Walter Hill is the latest moviemaker to get his way with Jim Thompson's dark visions.

When he died in 1977, Jim Thompson left as his legacy a handful of crime novels. Never popular during his lifetime, he died-not forgotten-but virtually unknown.

With most of his books out of print, he seemed an unlikely candidate to acquire cult status, or attract filmmakers. Yet both have happened. Sam Peckinpah filmed The Getaway in 1972, and it in turn is the basis for the new version with Alex Baldwin and Kim Basinger. Several years ago, The Grifters was a major hit. After Dark My Sweet largely bypassed theaters and went directly to video stores.

Both The Getaway and After Dark My Sweet pose problems for filmmakers. What reads well and holds interest on a printed page doesn't always translate into suspense on film. Since both are pretty much straightforward executions of crimes by people who aren't very bright, there are not many subplots, surprises, or even dramatic endings. The problem is how to maintain interest, build suspense and keep the thing moving.

Peckinpah solved it by throwing away parts of Thompson's story, rewriting Walter Hill's script, creating new scenes, and using most of his technical bag of tricks. According to actor Alec Baldwin, that's one of the reasons Walter Hill wanted to remake it and film the original script that he had written. But in doing so, he apparently kept some of the scenes which Peckinpah had created.

While the original is hardly prime Peckinpah, it remains a good, solid action picture. Basically The Getaway is a combination of a robbery-gone-wrong and a chase film with a few doublecrosses along the way. In both versions the husband-Steve McQueen in the original, Baldwin in the remake-is sprung from prison after the wife-Ali MacGraw/Kim Basinger-applies her talents to the powers that be. Ben Johnson's prison warden in the original has become James Woods's crime lord in the remake. In return for his freedom, McQueen and MacGraw agree to rob a bank for Johnson, who supplies the not-too-bright gang members. Midway through the robbery, the plan goes awry, and one of the gang members is killed. McQueen shoots gang member Al Lettieri, takes the money and runs. Lettieri recovers, kidnaps a doctor and his wife and starts the pursuit that ultimately leads to a showdown in a sleazy border town hotel.

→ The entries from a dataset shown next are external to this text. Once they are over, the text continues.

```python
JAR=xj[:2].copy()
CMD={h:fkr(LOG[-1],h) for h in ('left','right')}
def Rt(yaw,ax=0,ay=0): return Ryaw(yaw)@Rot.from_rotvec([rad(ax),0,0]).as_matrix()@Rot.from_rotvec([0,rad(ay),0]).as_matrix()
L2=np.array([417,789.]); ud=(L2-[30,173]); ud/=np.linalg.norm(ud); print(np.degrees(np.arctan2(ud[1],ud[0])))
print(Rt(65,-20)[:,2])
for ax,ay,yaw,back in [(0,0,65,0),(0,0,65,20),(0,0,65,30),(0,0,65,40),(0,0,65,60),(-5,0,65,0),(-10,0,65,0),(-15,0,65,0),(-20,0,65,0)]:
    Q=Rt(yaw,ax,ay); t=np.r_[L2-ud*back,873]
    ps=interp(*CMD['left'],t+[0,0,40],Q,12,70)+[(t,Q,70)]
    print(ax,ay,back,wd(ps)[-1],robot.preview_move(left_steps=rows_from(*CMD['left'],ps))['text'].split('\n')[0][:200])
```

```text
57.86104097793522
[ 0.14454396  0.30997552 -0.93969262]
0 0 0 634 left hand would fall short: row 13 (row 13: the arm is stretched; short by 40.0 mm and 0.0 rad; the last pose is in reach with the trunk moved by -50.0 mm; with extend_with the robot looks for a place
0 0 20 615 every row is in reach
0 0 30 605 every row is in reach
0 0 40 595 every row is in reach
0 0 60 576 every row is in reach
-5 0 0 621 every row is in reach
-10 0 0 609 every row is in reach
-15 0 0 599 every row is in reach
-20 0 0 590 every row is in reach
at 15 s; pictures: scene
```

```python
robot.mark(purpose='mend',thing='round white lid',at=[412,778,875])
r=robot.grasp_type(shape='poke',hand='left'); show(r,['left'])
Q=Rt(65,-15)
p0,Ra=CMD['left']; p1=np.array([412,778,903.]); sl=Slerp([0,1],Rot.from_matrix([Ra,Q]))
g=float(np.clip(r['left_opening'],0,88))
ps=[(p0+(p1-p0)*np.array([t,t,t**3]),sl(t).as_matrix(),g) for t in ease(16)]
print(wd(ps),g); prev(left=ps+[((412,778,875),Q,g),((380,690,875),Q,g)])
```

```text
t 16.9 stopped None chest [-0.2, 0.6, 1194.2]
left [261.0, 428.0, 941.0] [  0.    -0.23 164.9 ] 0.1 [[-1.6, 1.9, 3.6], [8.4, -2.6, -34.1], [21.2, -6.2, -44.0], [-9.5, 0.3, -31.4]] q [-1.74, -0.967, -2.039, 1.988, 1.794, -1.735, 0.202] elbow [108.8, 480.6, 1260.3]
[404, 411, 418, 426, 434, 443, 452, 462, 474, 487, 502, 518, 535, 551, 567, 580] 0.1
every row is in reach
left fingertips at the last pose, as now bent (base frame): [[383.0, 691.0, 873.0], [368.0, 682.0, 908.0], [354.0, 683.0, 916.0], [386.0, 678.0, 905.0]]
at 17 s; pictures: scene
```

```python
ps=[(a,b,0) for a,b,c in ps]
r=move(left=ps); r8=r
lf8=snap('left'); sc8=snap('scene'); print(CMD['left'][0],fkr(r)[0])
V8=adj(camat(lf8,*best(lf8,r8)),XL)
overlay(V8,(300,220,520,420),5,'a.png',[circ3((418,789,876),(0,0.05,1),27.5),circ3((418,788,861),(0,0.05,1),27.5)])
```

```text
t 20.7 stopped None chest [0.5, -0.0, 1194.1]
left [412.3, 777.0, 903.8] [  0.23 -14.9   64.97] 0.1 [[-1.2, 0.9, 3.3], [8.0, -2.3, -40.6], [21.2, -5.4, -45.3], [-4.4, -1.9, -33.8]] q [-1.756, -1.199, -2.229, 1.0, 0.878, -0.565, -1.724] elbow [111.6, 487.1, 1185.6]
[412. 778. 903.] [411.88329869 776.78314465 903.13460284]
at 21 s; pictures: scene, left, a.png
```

Through use of sound and crosscutting, Peckinpah created tension and built suspense when there actually wasn't much happening. He also threw in flashbacks, flash-forwards, and had dialogue begin in one scene and end as a voice-over in the unrelated scenes that followed. By the time The Getaway was made, action sequences shot in slow motion were more or less his trademark. But the technique which worked so effectively to create the lyrical blood ballets in The Wild Bunch, often seems self-indulgent when used to capture a child swinging on a rope over a river, or shotgunning the taillights out of a police car. Although there's violence, it was restrained enough to earn the film a PG rating.

Director James Foley's solution to building suspense in After Dark My Sweet seems to have been to write a vague script and rely on the persona of Bruce Dem.

The quirky, murky story has Jason Patric as a washed up, possibly brain damaged boxer who lost his temper and killed his last opponent. Escaping from a mental institution, he wanders into one of those nameless small towns in the southwest. Not that it matters, but he may or may not have lived there before, or maybe everyone he meets seems to know him simply because of his boxing career. Rachel Ward picks him up, takes him home to tend her palm trees, and to meet her friend, Bruce Dem. Bruce has been plotting for months to kidnap a child, and Patric appears to be just the dupe he needs to carry out the plan. But Jason isn't as dumb as he looks, and suspects he's being set up. As a result, for reasons that are never quite clear, he kidnaps the wrong child, then takes it back and nabs the right kid. After they feed the child some pie he goes into a diabetic coma and the plan starts to fall apart. The final resolution doesn't have much to do with the situation that sets it up.

The film has its problems. Scenes appear to be missing. Several times during a love scene the picture fades to black and stays there so long that one expects the ending credit roll to appear. Unfortunately, the pace is so slow that most viewers are not likely to want the missing footage back. It seems much longer than its 114 minutes. Why it's called After Dark My Sweet is anybody's guess.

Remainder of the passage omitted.